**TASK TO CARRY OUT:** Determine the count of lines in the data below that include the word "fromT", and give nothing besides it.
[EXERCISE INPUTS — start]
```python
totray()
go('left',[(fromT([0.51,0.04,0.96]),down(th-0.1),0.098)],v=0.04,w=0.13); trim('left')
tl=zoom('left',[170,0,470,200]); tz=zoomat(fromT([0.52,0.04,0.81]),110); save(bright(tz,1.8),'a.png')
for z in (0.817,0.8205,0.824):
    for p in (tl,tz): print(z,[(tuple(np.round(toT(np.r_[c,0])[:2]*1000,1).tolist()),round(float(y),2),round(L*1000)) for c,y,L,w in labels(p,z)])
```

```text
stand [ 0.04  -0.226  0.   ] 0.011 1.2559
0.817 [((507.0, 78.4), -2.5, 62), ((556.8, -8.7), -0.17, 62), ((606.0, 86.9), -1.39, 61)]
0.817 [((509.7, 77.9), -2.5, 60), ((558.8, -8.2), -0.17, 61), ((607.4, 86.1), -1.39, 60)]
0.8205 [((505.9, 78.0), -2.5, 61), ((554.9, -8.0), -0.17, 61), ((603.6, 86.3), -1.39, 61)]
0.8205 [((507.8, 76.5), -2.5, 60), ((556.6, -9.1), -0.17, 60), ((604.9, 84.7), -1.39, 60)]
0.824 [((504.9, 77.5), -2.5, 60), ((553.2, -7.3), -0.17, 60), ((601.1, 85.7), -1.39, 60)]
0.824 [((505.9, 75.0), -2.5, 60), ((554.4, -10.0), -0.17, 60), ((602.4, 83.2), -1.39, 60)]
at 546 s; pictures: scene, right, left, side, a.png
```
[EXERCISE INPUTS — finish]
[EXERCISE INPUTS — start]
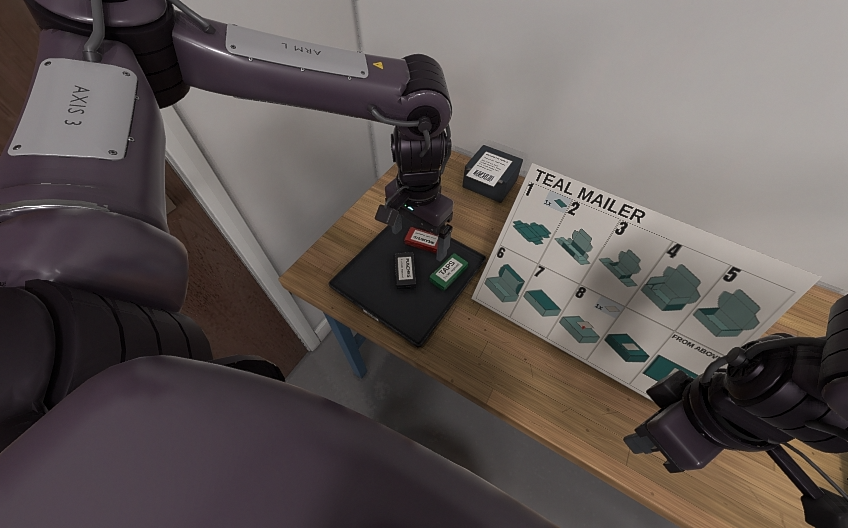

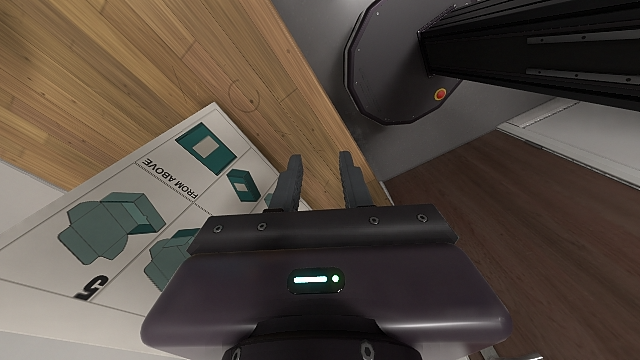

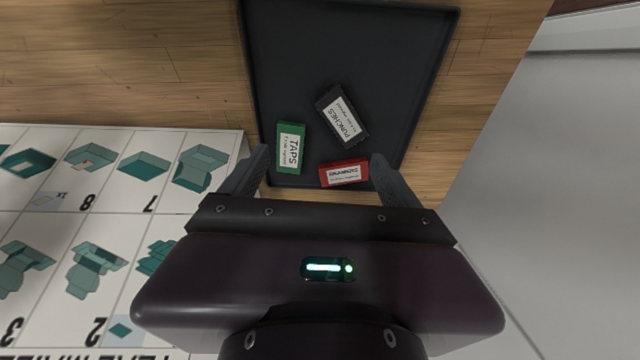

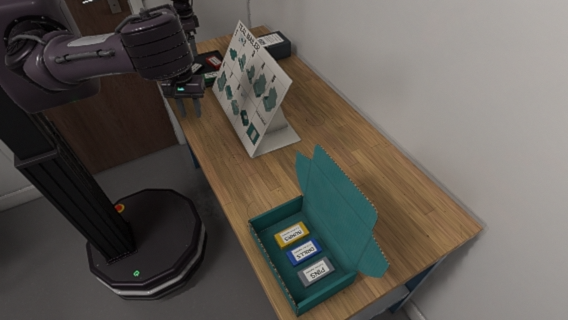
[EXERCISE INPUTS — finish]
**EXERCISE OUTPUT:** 2